We aim to develop a time-lapse, imaging, pharmacodynamic assay for measuring LRRK2 cellular function in dopaminergic (DA) neurons derived from human induced pluripotent stem cells (iPSCs) from Parkinson’s patients with LRRK2 mutations. Studies have shown that mutations in the LRRK2 gene play an important role in the regulation of neurite growth and integrity in DA neurons. We will characterize the dynamics of neurite growth, connectivity and degeneration to establish dynamic cellular phenotypes specific to LRRK2 function.

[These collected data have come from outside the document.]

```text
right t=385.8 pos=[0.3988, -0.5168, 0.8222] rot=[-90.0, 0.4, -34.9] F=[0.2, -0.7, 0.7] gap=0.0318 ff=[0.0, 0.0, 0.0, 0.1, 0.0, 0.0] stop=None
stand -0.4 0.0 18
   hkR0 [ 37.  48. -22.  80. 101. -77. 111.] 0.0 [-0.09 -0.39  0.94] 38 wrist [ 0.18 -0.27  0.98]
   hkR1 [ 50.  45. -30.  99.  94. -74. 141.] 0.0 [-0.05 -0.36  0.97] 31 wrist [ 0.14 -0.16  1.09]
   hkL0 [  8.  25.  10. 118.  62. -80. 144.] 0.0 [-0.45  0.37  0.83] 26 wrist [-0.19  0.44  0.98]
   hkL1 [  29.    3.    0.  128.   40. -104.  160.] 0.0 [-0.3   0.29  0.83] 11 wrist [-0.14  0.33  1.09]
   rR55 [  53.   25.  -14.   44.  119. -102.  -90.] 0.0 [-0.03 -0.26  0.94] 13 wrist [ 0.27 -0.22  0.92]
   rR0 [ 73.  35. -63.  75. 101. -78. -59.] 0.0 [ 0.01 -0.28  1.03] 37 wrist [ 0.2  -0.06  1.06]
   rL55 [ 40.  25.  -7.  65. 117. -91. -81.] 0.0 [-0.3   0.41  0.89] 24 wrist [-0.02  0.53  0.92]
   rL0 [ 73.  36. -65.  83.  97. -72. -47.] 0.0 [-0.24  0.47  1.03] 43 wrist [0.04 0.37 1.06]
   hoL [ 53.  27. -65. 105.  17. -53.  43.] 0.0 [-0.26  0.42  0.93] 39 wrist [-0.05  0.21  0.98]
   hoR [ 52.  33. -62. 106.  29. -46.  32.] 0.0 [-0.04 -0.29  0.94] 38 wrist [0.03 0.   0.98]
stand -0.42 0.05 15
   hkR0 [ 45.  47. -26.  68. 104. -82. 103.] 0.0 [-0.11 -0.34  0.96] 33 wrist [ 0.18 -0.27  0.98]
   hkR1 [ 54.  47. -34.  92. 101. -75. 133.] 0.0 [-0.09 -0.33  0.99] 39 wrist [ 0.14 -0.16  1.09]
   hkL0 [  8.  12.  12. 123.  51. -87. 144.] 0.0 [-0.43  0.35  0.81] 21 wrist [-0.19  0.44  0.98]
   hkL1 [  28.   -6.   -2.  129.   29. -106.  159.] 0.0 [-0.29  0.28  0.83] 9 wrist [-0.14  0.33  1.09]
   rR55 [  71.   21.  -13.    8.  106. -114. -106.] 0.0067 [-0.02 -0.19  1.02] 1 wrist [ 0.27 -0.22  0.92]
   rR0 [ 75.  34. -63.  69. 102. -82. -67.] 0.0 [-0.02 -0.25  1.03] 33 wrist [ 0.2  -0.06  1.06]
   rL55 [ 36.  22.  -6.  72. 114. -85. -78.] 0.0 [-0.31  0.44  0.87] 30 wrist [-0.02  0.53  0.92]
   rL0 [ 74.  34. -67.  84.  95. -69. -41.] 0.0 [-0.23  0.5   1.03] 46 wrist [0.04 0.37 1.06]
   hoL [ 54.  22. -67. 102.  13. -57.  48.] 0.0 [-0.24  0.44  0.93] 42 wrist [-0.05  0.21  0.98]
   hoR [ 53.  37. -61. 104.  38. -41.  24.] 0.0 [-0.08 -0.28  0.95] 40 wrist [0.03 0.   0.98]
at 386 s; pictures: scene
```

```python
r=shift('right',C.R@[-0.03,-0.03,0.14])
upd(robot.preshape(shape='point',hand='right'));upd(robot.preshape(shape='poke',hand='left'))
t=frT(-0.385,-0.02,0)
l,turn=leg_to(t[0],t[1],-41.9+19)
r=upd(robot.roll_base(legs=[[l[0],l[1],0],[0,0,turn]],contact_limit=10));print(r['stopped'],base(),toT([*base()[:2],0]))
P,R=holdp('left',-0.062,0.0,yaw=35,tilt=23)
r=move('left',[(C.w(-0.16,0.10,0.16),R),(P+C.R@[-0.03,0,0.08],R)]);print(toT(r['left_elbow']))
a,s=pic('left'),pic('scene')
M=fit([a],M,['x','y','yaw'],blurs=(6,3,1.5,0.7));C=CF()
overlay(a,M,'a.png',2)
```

Our experiment consists of high-throughput, time-lapse microscopy imaging of LRRK2 iPSC-derived DA neurons. We will use computer vision software to measure neuronal health and dynamics and machine learning algorithms to establish dynamic cellular phenotypes specific to LRRK2 function.
Relevance to Diagnosis/Treatment of Parkinson’s Disease:
Our assay will be useful for characterizing the effect of LRRK2 inhibitors and other small molecules on neuron function in vitro, and will be made commercially available. This tool could speed development of therapies that could limit or reverse neurodegeneration in Parkinson’s disease.
Through the use of automated, large-scale microscopy-based examination, we expect to uncover cellular phenotypes specific to LRRK2 function based on neuronal dynamics such as neurite outgrowth and connectivity.